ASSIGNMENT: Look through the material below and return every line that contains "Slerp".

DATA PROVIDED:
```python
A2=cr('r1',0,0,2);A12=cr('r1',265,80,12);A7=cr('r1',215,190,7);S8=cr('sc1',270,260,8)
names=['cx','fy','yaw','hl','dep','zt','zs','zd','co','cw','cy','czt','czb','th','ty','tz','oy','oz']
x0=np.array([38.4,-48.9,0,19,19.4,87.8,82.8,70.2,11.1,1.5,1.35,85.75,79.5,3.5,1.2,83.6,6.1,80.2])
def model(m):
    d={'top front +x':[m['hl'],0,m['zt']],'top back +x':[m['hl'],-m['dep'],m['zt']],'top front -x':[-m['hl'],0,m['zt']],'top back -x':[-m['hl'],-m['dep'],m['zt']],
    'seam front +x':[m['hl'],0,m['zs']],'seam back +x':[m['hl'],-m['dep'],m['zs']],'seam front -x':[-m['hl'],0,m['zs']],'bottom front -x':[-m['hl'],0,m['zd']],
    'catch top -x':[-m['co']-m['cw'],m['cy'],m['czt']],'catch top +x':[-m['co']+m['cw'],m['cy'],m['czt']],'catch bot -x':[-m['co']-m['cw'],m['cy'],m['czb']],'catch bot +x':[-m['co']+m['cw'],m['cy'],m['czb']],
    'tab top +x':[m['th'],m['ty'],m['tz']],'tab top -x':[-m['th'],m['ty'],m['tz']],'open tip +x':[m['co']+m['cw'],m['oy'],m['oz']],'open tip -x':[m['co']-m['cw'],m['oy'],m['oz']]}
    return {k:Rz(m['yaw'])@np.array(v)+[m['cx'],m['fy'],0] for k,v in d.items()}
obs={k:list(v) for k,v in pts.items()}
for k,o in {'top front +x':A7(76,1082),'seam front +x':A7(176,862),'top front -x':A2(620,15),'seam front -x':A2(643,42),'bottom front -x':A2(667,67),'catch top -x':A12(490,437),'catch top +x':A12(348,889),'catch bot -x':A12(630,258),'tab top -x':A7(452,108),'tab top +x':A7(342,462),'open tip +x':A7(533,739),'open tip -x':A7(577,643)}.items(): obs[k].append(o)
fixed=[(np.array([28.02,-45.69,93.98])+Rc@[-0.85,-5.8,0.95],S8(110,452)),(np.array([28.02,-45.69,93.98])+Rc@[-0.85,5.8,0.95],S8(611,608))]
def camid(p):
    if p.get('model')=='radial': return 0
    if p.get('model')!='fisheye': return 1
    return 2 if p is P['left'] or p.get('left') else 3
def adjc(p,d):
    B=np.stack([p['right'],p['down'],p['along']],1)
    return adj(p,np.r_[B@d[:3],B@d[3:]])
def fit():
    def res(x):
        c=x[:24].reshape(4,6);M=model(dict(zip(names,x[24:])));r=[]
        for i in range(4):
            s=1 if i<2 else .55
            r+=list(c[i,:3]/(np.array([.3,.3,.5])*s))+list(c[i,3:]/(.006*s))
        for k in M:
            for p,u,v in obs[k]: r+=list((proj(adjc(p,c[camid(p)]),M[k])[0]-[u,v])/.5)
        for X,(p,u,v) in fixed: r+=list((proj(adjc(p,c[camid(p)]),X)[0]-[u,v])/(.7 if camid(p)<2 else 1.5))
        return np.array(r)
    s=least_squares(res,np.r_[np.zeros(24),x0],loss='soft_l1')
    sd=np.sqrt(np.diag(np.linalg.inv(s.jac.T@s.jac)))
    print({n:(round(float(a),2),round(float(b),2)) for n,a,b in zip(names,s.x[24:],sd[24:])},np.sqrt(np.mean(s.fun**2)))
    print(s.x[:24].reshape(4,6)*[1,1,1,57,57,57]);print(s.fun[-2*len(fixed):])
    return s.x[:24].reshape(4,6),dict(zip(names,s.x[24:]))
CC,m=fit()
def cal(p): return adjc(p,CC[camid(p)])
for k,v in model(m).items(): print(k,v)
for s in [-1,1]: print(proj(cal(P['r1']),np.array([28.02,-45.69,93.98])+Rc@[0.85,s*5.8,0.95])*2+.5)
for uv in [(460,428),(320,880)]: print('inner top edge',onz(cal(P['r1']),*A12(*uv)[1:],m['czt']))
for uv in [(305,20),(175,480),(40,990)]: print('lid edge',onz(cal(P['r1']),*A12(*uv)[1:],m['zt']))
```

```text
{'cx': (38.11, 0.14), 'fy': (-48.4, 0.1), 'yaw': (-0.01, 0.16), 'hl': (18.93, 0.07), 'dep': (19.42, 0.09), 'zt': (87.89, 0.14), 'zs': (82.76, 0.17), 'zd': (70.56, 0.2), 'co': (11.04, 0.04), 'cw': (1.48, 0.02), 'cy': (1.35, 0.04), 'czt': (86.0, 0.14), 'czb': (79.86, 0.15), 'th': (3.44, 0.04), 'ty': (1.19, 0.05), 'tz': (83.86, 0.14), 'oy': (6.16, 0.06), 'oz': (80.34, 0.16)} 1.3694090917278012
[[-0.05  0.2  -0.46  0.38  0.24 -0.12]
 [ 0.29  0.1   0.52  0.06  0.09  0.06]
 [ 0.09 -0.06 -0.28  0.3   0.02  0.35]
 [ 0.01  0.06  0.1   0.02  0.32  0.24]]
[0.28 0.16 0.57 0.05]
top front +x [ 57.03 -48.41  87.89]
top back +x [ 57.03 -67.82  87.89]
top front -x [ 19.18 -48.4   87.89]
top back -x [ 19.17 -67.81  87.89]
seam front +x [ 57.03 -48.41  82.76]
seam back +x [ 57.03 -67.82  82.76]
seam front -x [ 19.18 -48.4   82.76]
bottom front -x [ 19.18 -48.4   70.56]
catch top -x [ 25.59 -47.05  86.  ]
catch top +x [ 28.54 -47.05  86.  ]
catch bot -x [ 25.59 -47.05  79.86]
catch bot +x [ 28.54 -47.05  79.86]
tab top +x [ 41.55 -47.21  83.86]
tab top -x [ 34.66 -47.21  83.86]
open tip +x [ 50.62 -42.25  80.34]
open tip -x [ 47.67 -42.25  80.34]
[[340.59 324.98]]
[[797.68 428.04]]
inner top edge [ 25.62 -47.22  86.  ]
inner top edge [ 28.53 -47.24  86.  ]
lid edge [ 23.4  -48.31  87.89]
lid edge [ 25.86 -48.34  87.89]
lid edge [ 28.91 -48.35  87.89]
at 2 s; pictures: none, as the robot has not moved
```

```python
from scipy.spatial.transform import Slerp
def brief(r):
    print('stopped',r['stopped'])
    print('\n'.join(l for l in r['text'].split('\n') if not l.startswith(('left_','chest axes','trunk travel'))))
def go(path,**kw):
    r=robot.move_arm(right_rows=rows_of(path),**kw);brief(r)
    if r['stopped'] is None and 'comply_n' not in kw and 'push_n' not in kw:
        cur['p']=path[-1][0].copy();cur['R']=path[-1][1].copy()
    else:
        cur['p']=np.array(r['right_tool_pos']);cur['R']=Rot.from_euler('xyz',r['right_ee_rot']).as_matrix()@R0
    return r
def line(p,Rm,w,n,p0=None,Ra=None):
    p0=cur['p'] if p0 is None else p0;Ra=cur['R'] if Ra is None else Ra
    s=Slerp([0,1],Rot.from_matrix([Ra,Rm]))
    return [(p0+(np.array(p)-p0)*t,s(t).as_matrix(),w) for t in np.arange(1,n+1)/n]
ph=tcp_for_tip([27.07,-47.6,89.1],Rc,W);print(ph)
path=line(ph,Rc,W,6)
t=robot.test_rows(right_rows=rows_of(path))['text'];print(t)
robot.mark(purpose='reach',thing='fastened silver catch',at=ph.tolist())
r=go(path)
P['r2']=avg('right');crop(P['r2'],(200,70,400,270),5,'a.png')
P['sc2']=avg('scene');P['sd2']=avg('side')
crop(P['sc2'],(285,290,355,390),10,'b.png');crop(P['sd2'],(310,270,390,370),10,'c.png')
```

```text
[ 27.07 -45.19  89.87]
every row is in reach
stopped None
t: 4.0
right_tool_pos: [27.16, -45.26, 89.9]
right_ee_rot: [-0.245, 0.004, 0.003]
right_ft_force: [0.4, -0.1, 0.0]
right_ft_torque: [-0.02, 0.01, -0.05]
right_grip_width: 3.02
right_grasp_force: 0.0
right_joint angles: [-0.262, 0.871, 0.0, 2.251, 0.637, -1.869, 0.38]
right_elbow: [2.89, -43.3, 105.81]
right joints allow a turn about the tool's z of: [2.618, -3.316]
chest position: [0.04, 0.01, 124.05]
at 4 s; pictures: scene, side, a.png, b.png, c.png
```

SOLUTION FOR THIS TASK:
from scipy.spatial.transform import Slerp
    s=Slerp([0,1],Rot.from_matrix([Ra,Rm]))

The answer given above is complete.